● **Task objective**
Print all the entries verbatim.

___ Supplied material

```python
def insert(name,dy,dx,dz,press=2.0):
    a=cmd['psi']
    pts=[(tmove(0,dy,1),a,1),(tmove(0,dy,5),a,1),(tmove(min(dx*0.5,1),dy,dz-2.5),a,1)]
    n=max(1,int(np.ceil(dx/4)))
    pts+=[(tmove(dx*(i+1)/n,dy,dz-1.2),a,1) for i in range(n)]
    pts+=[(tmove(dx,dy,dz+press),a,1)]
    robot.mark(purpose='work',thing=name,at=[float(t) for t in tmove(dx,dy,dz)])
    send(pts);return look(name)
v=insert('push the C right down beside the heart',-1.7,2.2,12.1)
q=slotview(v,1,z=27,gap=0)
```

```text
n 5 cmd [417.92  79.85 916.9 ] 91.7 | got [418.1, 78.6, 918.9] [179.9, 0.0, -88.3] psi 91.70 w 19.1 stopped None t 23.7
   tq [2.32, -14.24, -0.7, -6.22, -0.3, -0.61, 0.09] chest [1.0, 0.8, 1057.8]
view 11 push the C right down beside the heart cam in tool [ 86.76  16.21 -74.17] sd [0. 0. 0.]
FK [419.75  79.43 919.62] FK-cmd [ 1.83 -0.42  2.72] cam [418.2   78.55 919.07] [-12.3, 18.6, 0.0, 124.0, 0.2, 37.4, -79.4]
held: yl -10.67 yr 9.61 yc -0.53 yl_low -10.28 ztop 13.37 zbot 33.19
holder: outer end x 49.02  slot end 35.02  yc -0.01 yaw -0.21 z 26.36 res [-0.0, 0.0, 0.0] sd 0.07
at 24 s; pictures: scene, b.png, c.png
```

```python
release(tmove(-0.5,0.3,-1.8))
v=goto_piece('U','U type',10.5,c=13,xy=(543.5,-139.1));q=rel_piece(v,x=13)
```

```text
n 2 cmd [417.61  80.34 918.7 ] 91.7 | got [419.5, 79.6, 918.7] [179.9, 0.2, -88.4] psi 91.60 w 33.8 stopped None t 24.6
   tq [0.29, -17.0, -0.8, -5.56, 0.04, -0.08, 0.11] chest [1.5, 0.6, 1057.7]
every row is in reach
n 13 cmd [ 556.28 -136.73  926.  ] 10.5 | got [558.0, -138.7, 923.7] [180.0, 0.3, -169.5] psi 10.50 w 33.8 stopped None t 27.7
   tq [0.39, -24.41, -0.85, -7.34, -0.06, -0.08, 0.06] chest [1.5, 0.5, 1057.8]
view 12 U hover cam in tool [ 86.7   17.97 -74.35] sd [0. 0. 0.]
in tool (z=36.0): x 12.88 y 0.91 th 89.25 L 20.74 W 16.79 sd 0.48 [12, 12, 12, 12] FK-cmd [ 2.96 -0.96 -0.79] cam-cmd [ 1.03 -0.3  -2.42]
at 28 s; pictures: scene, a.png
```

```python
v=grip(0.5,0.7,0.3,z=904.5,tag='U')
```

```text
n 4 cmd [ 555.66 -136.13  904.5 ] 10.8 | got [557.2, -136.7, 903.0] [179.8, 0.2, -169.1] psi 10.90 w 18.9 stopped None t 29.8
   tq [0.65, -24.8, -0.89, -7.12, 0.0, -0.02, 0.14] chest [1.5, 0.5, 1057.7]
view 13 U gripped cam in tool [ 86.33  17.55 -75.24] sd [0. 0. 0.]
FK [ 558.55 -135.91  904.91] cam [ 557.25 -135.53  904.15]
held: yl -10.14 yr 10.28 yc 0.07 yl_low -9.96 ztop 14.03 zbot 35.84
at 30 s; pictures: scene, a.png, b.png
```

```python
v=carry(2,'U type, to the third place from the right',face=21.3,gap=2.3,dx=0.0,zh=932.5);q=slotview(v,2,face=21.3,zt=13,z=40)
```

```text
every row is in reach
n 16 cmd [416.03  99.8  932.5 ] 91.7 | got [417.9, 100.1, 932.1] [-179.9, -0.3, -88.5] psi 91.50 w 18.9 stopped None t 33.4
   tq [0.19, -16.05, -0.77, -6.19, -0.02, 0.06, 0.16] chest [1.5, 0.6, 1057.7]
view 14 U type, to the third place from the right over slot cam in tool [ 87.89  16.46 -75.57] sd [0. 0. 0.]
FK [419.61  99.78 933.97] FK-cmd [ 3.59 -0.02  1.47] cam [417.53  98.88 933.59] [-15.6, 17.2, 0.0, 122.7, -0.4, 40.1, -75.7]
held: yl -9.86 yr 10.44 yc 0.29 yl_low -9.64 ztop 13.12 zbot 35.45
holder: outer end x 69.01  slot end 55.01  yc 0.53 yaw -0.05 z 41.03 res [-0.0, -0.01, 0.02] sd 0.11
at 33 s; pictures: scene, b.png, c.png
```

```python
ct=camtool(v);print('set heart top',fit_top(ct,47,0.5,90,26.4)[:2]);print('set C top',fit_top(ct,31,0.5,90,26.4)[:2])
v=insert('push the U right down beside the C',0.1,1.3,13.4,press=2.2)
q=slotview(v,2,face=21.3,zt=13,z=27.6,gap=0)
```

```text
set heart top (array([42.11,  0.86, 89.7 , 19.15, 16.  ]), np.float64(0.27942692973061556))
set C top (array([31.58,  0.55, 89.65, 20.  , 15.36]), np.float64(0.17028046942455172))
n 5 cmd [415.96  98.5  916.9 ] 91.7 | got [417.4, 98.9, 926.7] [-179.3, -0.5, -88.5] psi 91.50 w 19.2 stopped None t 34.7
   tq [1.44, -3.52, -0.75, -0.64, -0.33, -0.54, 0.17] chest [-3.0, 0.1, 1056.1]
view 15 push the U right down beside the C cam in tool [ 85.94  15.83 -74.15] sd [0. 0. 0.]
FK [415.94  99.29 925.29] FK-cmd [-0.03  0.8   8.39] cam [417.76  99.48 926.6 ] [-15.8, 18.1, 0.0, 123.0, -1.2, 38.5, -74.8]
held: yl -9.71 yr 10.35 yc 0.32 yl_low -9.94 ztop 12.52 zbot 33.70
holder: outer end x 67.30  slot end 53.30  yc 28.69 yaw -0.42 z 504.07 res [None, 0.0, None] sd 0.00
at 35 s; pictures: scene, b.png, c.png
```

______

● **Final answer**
```python
def insert(name,dy,dx,dz,press=2.0):
    a=cmd['psi']
    pts=[(tmove(0,dy,1),a,1),(tmove(0,dy,5),a,1),(tmove(min(dx*0.5,1),dy,dz-2.5),a,1)]
    n=max(1,int(np.ceil(dx/4)))
    pts+=[(tmove(dx*(i+1)/n,dy,dz-1.2),a,1) for i in range(n)]
    pts+=[(tmove(dx,dy,dz+press),a,1)]
    robot.mark(purpose='work',thing=name,at=[float(t) for t in tmove(dx,dy,dz)])
    send(pts);return look(name)
v=insert('push the C right down beside the heart',-1.7,2.2,12.1)
q=slotview(v,1,z=27,gap=0)
```

```text
n 5 cmd [417.92  79.85 916.9 ] 91.7 | got [418.1, 78.6, 918.9] [179.9, 0.0, -88.3] psi 91.70 w 19.1 stopped None t 23.7
   tq [2.32, -14.24, -0.7, -6.22, -0.3, -0.61, 0.09] chest [1.0, 0.8, 1057.8]
view 11 push the C right down beside the heart cam in tool [ 86.76  16.21 -74.17] sd [0. 0. 0.]
FK [419.75  79.43 919.62] FK-cmd [ 1.83 -0.42  2.72] cam [418.2   78.55 919.07] [-12.3, 18.6, 0.0, 124.0, 0.2, 37.4, -79.4]
held: yl -10.67 yr 9.61 yc -0.53 yl_low -10.28 ztop 13.37 zbot 33.19
holder: outer end x 49.02  slot end 35.02  yc -0.01 yaw -0.21 z 26.36 res [-0.0, 0.0, 0.0] sd 0.07
at 24 s; pictures: scene, b.png, c.png
```

```python
release(tmove(-0.5,0.3,-1.8))
v=goto_piece('U','U type',10.5,c=13,xy=(543.5,-139.1));q=rel_piece(v,x=13)
```

```text
n 2 cmd [417.61  80.34 918.7 ] 91.7 | got [419.5, 79.6, 918.7] [179.9, 0.2, -88.4] psi 91.60 w 33.8 stopped None t 24.6
   tq [0.29, -17.0, -0.8, -5.56, 0.04, -0.08, 0.11] chest [1.5, 0.6, 1057.7]
every row is in reach
n 13 cmd [ 556.28 -136.73  926.  ] 10.5 | got [558.0, -138.7, 923.7] [180.0, 0.3, -169.5] psi 10.50 w 33.8 stopped None t 27.7
   tq [0.39, -24.41, -0.85, -7.34, -0.06, -0.08, 0.06] chest [1.5, 0.5, 1057.8]
view 12 U hover cam in tool [ 86.7   17.97 -74.35] sd [0. 0. 0.]
in tool (z=36.0): x 12.88 y 0.91 th 89.25 L 20.74 W 16.79 sd 0.48 [12, 12, 12, 12] FK-cmd [ 2.96 -0.96 -0.79] cam-cmd [ 1.03 -0.3  -2.42]
at 28 s; pictures: scene, a.png
```

```python
v=grip(0.5,0.7,0.3,z=904.5,tag='U')
```

```text
n 4 cmd [ 555.66 -136.13  904.5 ] 10.8 | got [557.2, -136.7, 903.0] [179.8, 0.2, -169.1] psi 10.90 w 18.9 stopped None t 29.8
   tq [0.65, -24.8, -0.89, -7.12, 0.0, -0.02, 0.14] chest [1.5, 0.5, 1057.7]
view 13 U gripped cam in tool [ 86.33  17.55 -75.24] sd [0. 0. 0.]
FK [ 558.55 -135.91  904.91] cam [ 557.25 -135.53  904.15]
held: yl -10.14 yr 10.28 yc 0.07 yl_low -9.96 ztop 14.03 zbot 35.84
at 30 s; pictures: scene, a.png, b.png
```

```python
v=carry(2,'U type, to the third place from the right',face=21.3,gap=2.3,dx=0.0,zh=932.5);q=slotview(v,2,face=21.3,zt=13,z=40)
```

```text
every row is in reach
n 16 cmd [416.03  99.8  932.5 ] 91.7 | got [417.9, 100.1, 932.1] [-179.9, -0.3, -88.5] psi 91.50 w 18.9 stopped None t 33.4
   tq [0.19, -16.05, -0.77, -6.19, -0.02, 0.06, 0.16] chest [1.5, 0.6, 1057.7]
view 14 U type, to the third place from the right over slot cam in tool [ 87.89  16.46 -75.57] sd [0. 0. 0.]
FK [419.61  99.78 933.97] FK-cmd [ 3.59 -0.02  1.47] cam [417.53  98.88 933.59] [-15.6, 17.2, 0.0, 122.7, -0.4, 40.1, -75.7]
held: yl -9.86 yr 10.44 yc 0.29 yl_low -9.64 ztop 13.12 zbot 35.45
holder: outer end x 69.01  slot end 55.01  yc 0.53 yaw -0.05 z 41.03 res [-0.0, -0.01, 0.02] sd 0.11
at 33 s; pictures: scene, b.png, c.png
```

```python
ct=camtool(v);print('set heart top',fit_top(ct,47,0.5,90,26.4)[:2]);print('set C top',fit_top(ct,31,0.5,90,26.4)[:2])
v=insert('push the U right down beside the C',0.1,1.3,13.4,press=2.2)
q=slotview(v,2,face=21.3,zt=13,z=27.6,gap=0)
```

```text
set heart top (array([42.11,  0.86, 89.7 , 19.15, 16.  ]), np.float64(0.27942692973061556))
set C top (array([31.58,  0.55, 89.65, 20.  , 15.36]), np.float64(0.17028046942455172))
n 5 cmd [415.96  98.5  916.9 ] 91.7 | got [417.4, 98.9, 926.7] [-179.3, -0.5, -88.5] psi 91.50 w 19.2 stopped None t 34.7
   tq [1.44, -3.52, -0.75, -0.64, -0.33, -0.54, 0.17] chest [-3.0, 0.1, 1056.1]
view 15 push the U right down beside the C cam in tool [ 85.94  15.83 -74.15] sd [0. 0. 0.]
FK [415.94  99.29 925.29] FK-cmd [-0.03  0.8   8.39] cam [417.76  99.48 926.6 ] [-15.8, 18.1, 0.0, 123.0, -1.2, 38.5, -74.8]
held: yl -9.71 yr 10.35 yc 0.32 yl_low -9.94 ztop 12.52 zbot 33.70
holder: outer end x 67.30  slot end 53.30  yc 28.69 yaw -0.42 z 504.07 res [None, 0.0, None] sd 0.00
at 35 s; pictures: scene, b.png, c.png
```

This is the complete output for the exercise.